Тяжелое малиновое солнце невидимые руки очень осторожно сажали на кромку горизонта. Он отчетливо чувствовал, что солнце утомлено, и руки, которые сажают его, тоже утомлены. Настолько утомлены, что они напряглись до крайности, чтобы унять дрожь, из-за которой, если бы она одолела их, они наверняка выронили бы это чудовищно тяжелое и усталое вечернее солнце.
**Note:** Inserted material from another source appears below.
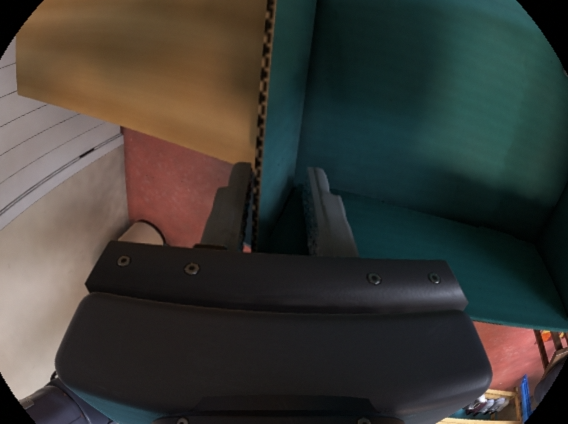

Девушка в белом — белый джемпер, белая юбка, белые туфли, — стискивая лицо загорелыми руками, восторгалась полушепотом:
— Господи, до чего же оно прекрасно, наше солнце! Вечно юное, вечно-вечно прекрасное и юное!
Молодой человек, который стоял рядом с девушкой — тоже весь в белом, — пожал плечами:
— Не такое уж юное: пятнадцать миллиардов лет — не первая молодость.
— Перестань, Мит, — тем же восторженным шепотом произнесла девушка, — это пошлость! Не хочу знать никаких цифр. Мне надоели ваши цифры.
Поворачиваясь к молодому человеку, она машинально отвела концы пальцев к вискам, и зеленые глаза ее приобрели очаровательную раскосость.
— Ты понял меня?
— Да, — сказал молодой человек, — понял.
— Ты по-настоящему понял меня, Мит?
Мит ответил: да, по-настоящему.
— Поцелуй меня, Мит.
Она закрыла глаза и чуть-чуть выпятила губы. Мит поцеловал ее в губы, потом в закрытые веками глаза, потом опять в губы.
— Милый, — прошептала она, будто преодолевая боль, — милый мой.
Он встал у ограды, справа от тех двоих, в белом. Просунув лицо между прутьями, он мысленно следил за человеческим телом, падающим с трехсотметровой высоты на розовую асфальтовую площадь. Он попытался продвинуть голову глубже, но прутья тупо, как тиски с кожаными прокладками, сжали его виски.